Zusammenfassend liegen aus arbeitsmedizinischer Sicht die Stärken des Handbuchs in Kapiteln über die Ermittlung der Exposition und bei vielen Substanzen bzw. Erkrankungen auch in der klinischen Toxikologie. Experimentelle Daten sind ausführlich besprochen, dürften aber den Betriebsarzt weniger interessieren als den Wissenschaftler. Leider wird nicht hinreichend auf alle klinisch relevanten Krankheitsbilder im Zusammenhang mit einer beruflichen Pflanzenschutzmittelexposition eingegangen.
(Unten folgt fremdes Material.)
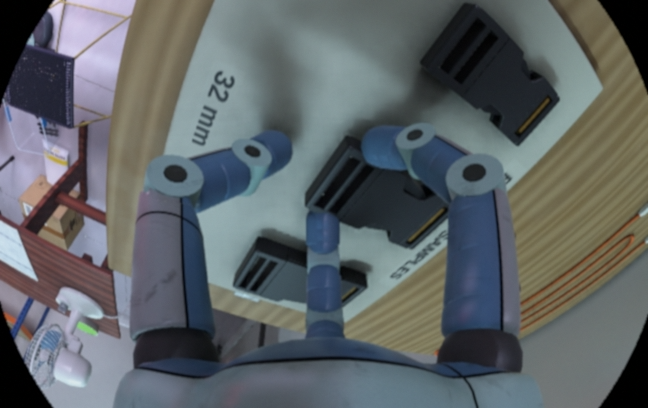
Für eine künftige Auflage wären entsprechende Ergänzungen wünschenswert. Für den arbeitsmedizinischen Gutachter stellt das Handbuch ein wertvolles Nachschlagewerk dar, allerdings mit den beschriebenen Einschränkungen. Welchen Rat kann man dem Leser geben? Wenn ein Betriebsarzt das gesamte Werk kauft, bezahlt er viele Kapitel mit, die er nicht benötigt. Es besteht jedoch die Möglichkeit, die speziell interessierenden Kapitel online zu erwerben (http://www.sciencedirect.com/science/book/9780123743671# ancs1). Über diesen Link sind detailliertere Informationen zu den einzelnen Kapiteln zu erhalten, so dass die Auswahl nicht schwer fallen sollte.

Robert Krieger: Hayes’ Handbook of Pesticide Toxicology, 3. Auflage. Elsevier, Amsterdam, 2 Bände, insgesamt 2342 Seiten in englischer Sprache. Preis: 515 EUR für die gedruckte Fassung nach Verlagsangabe. Das Werk ist auch als eBook erhältlich.